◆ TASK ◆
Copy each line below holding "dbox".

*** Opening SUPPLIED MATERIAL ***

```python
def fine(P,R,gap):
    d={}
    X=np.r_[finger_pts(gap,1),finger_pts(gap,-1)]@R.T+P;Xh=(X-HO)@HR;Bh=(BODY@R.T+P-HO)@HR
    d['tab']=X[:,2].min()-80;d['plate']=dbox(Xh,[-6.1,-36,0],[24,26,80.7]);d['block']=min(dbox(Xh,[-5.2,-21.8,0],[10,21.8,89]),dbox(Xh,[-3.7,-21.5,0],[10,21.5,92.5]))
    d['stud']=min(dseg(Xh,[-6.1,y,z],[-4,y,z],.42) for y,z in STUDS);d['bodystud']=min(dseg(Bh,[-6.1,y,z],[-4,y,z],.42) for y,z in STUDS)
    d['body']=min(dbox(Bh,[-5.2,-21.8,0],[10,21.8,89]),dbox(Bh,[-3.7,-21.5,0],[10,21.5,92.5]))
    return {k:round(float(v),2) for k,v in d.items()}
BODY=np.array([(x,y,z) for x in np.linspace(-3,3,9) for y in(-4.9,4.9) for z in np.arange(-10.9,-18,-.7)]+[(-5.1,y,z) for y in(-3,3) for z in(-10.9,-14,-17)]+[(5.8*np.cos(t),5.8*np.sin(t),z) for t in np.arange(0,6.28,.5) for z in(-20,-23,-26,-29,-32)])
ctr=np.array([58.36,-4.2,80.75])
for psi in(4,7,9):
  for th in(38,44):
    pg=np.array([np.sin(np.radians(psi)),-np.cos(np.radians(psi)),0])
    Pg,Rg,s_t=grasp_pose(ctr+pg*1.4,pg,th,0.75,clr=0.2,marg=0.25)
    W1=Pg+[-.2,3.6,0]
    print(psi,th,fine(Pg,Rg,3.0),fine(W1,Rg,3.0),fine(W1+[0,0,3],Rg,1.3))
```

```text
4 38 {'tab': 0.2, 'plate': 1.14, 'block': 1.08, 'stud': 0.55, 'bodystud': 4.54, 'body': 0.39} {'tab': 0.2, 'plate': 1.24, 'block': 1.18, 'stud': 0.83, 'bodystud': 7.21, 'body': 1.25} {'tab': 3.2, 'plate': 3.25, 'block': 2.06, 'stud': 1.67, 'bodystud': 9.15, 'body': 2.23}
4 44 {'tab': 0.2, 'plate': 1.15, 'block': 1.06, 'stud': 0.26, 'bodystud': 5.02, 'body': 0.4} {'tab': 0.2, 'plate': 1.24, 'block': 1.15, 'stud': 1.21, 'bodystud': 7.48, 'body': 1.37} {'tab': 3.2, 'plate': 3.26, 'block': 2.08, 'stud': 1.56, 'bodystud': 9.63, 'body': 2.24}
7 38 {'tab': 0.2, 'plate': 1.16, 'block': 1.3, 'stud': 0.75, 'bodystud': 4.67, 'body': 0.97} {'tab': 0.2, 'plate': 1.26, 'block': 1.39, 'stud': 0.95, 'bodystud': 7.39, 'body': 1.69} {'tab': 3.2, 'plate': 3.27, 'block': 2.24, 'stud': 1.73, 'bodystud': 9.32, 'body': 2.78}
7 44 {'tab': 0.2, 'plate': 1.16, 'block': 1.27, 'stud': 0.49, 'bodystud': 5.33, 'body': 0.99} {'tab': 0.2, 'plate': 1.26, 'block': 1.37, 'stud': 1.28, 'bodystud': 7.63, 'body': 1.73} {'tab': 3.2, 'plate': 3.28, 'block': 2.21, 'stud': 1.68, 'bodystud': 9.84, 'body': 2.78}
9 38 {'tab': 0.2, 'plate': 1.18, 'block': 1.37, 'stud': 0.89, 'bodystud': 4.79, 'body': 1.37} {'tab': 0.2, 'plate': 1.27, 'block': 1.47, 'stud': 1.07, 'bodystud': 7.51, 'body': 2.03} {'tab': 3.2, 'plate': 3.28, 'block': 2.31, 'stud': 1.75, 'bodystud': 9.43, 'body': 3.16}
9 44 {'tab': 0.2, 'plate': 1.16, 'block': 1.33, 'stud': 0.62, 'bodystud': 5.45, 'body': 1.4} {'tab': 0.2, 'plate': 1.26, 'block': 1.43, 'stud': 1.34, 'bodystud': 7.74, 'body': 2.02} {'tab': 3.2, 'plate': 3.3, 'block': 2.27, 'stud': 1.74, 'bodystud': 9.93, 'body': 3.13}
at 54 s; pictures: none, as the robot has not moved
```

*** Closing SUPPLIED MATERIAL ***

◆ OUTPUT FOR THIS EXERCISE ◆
    d['tab']=X[:,2].min()-80;d['plate']=dbox(Xh,[-6.1,-36,0],[24,26,80.7]);d['block']=min(dbox(Xh,[-5.2,-21.8,0],[10,21.8,89]),dbox(Xh,[-3.7,-21.5,0],[10,21.5,92.5]))
    d['body']=min(dbox(Bh,[-5.2,-21.8,0],[10,21.8,89]),dbox(Bh,[-3.7,-21.5,0],[10,21.5,92.5]))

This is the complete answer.